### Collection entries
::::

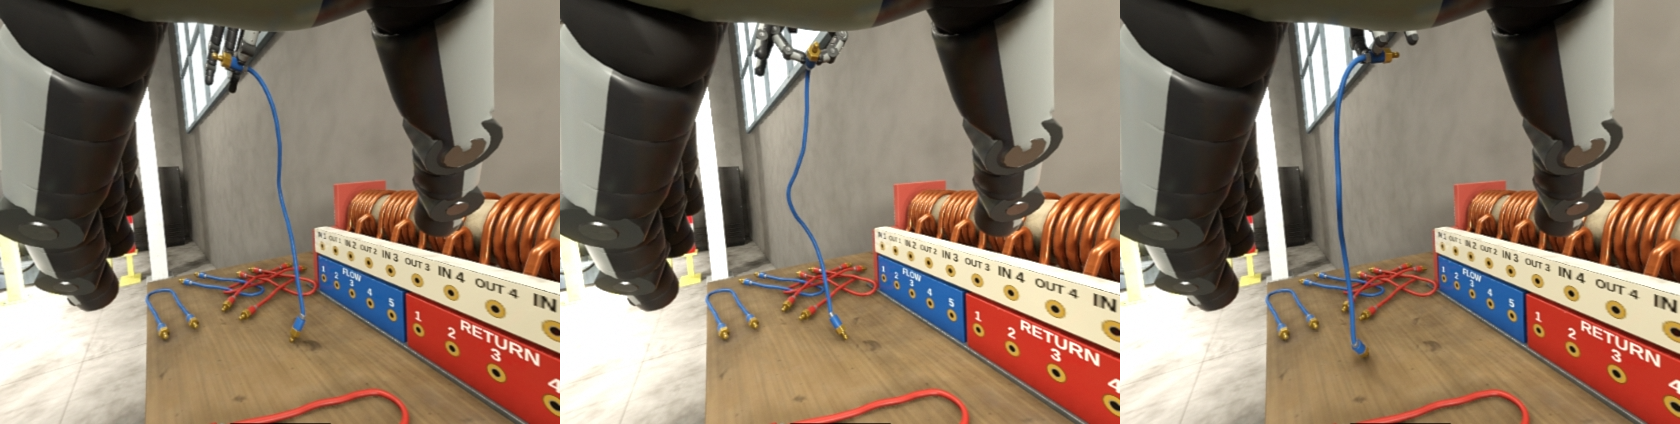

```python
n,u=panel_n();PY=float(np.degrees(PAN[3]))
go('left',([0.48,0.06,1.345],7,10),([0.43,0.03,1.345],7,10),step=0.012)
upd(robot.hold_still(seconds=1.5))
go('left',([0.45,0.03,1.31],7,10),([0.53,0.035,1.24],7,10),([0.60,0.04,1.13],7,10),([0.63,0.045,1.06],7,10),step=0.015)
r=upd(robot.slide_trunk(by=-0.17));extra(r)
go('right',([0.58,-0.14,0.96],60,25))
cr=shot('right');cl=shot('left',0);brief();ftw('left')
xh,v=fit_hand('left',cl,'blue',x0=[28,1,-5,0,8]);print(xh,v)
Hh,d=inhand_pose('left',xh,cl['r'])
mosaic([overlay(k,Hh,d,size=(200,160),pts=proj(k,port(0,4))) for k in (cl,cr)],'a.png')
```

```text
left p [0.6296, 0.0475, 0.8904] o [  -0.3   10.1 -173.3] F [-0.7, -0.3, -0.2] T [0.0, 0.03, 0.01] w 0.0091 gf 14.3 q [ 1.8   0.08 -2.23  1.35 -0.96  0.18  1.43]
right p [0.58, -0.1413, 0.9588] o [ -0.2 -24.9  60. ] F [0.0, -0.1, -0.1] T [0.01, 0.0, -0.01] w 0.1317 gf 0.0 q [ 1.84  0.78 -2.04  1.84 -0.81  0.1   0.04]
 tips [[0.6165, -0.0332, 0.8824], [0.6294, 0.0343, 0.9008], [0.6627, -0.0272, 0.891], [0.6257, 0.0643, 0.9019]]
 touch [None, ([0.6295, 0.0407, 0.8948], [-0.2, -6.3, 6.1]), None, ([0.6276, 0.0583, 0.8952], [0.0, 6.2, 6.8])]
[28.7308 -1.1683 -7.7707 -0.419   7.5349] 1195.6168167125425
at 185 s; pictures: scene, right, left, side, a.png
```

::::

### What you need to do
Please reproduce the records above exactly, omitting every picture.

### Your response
```python
n,u=panel_n();PY=float(np.degrees(PAN[3]))
go('left',([0.48,0.06,1.345],7,10),([0.43,0.03,1.345],7,10),step=0.012)
upd(robot.hold_still(seconds=1.5))
go('left',([0.45,0.03,1.31],7,10),([0.53,0.035,1.24],7,10),([0.60,0.04,1.13],7,10),([0.63,0.045,1.06],7,10),step=0.015)
r=upd(robot.slide_trunk(by=-0.17));extra(r)
go('right',([0.58,-0.14,0.96],60,25))
cr=shot('right');cl=shot('left',0);brief();ftw('left')
xh,v=fit_hand('left',cl,'blue',x0=[28,1,-5,0,8]);print(xh,v)
Hh,d=inhand_pose('left',xh,cl['r'])
mosaic([overlay(k,Hh,d,size=(200,160),pts=proj(k,port(0,4))) for k in (cl,cr)],'a.png')
```

```text
left p [0.6296, 0.0475, 0.8904] o [  -0.3   10.1 -173.3] F [-0.7, -0.3, -0.2] T [0.0, 0.03, 0.01] w 0.0091 gf 14.3 q [ 1.8   0.08 -2.23  1.35 -0.96  0.18  1.43]
right p [0.58, -0.1413, 0.9588] o [ -0.2 -24.9  60. ] F [0.0, -0.1, -0.1] T [0.01, 0.0, -0.01] w 0.1317 gf 0.0 q [ 1.84  0.78 -2.04  1.84 -0.81  0.1   0.04]
 tips [[0.6165, -0.0332, 0.8824], [0.6294, 0.0343, 0.9008], [0.6627, -0.0272, 0.891], [0.6257, 0.0643, 0.9019]]
 touch [None, ([0.6295, 0.0407, 0.8948], [-0.2, -6.3, 6.1]), None, ([0.6276, 0.0583, 0.8952], [0.0, 6.2, 6.8])]
[28.7308 -1.1683 -7.7707 -0.419   7.5349] 1195.6168167125425
at 185 s; pictures: scene, right, left, side, a.png
```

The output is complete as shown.